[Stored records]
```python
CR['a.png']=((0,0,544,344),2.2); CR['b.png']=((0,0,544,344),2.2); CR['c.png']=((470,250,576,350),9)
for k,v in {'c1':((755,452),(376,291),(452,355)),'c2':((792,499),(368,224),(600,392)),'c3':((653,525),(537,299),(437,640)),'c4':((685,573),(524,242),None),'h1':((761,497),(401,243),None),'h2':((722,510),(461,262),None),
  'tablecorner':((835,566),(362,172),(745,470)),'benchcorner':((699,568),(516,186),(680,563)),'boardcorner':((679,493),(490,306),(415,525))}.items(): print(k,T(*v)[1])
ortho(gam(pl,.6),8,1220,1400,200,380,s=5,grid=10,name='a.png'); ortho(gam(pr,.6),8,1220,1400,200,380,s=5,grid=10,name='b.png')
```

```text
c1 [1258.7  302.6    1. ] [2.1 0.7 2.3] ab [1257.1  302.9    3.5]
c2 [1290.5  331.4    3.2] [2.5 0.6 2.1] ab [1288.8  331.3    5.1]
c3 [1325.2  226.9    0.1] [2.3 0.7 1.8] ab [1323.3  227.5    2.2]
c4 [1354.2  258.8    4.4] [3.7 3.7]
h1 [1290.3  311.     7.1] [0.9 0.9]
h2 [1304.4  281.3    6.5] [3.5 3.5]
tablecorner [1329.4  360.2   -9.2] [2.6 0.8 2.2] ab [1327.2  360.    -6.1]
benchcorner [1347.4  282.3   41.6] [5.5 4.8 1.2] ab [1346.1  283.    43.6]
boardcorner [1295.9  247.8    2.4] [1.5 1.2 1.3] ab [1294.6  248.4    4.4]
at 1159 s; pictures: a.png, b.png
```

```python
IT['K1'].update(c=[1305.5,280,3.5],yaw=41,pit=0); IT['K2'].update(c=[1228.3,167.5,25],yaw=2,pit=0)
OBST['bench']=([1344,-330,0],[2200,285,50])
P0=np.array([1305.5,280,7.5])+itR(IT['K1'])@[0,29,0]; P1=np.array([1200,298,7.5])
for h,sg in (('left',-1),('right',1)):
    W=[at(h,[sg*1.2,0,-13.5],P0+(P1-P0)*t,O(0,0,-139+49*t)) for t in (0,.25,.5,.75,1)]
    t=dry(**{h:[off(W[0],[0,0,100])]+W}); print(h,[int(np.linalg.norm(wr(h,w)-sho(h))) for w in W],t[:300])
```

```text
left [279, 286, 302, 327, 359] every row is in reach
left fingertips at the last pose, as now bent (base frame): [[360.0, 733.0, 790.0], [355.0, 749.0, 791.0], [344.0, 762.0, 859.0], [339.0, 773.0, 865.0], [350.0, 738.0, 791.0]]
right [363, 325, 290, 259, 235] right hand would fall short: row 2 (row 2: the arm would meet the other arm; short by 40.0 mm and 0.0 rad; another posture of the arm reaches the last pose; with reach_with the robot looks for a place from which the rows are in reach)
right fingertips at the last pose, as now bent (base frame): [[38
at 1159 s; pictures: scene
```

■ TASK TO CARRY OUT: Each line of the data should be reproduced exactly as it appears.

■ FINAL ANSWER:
```python
CR['a.png']=((0,0,544,344),2.2); CR['b.png']=((0,0,544,344),2.2); CR['c.png']=((470,250,576,350),9)
for k,v in {'c1':((755,452),(376,291),(452,355)),'c2':((792,499),(368,224),(600,392)),'c3':((653,525),(537,299),(437,640)),'c4':((685,573),(524,242),None),'h1':((761,497),(401,243),None),'h2':((722,510),(461,262),None),
  'tablecorner':((835,566),(362,172),(745,470)),'benchcorner':((699,568),(516,186),(680,563)),'boardcorner':((679,493),(490,306),(415,525))}.items(): print(k,T(*v)[1])
ortho(gam(pl,.6),8,1220,1400,200,380,s=5,grid=10,name='a.png'); ortho(gam(pr,.6),8,1220,1400,200,380,s=5,grid=10,name='b.png')
```

```text
c1 [1258.7  302.6    1. ] [2.1 0.7 2.3] ab [1257.1  302.9    3.5]
c2 [1290.5  331.4    3.2] [2.5 0.6 2.1] ab [1288.8  331.3    5.1]
c3 [1325.2  226.9    0.1] [2.3 0.7 1.8] ab [1323.3  227.5    2.2]
c4 [1354.2  258.8    4.4] [3.7 3.7]
h1 [1290.3  311.     7.1] [0.9 0.9]
h2 [1304.4  281.3    6.5] [3.5 3.5]
tablecorner [1329.4  360.2   -9.2] [2.6 0.8 2.2] ab [1327.2  360.    -6.1]
benchcorner [1347.4  282.3   41.6] [5.5 4.8 1.2] ab [1346.1  283.    43.6]
boardcorner [1295.9  247.8    2.4] [1.5 1.2 1.3] ab [1294.6  248.4    4.4]
at 1159 s; pictures: a.png, b.png
```

```python
IT['K1'].update(c=[1305.5,280,3.5],yaw=41,pit=0); IT['K2'].update(c=[1228.3,167.5,25],yaw=2,pit=0)
OBST['bench']=([1344,-330,0],[2200,285,50])
P0=np.array([1305.5,280,7.5])+itR(IT['K1'])@[0,29,0]; P1=np.array([1200,298,7.5])
for h,sg in (('left',-1),('right',1)):
    W=[at(h,[sg*1.2,0,-13.5],P0+(P1-P0)*t,O(0,0,-139+49*t)) for t in (0,.25,.5,.75,1)]
    t=dry(**{h:[off(W[0],[0,0,100])]+W}); print(h,[int(np.linalg.norm(wr(h,w)-sho(h))) for w in W],t[:300])
```

```text
left [279, 286, 302, 327, 359] every row is in reach
left fingertips at the last pose, as now bent (base frame): [[360.0, 733.0, 790.0], [355.0, 749.0, 791.0], [344.0, 762.0, 859.0], [339.0, 773.0, 865.0], [350.0, 738.0, 791.0]]
right [363, 325, 290, 259, 235] right hand would fall short: row 2 (row 2: the arm would meet the other arm; short by 40.0 mm and 0.0 rad; another posture of the arm reaches the last pose; with reach_with the robot looks for a place from which the rows are in reach)
right fingertips at the last pose, as now bent (base frame): [[38
at 1159 s; pictures: scene
```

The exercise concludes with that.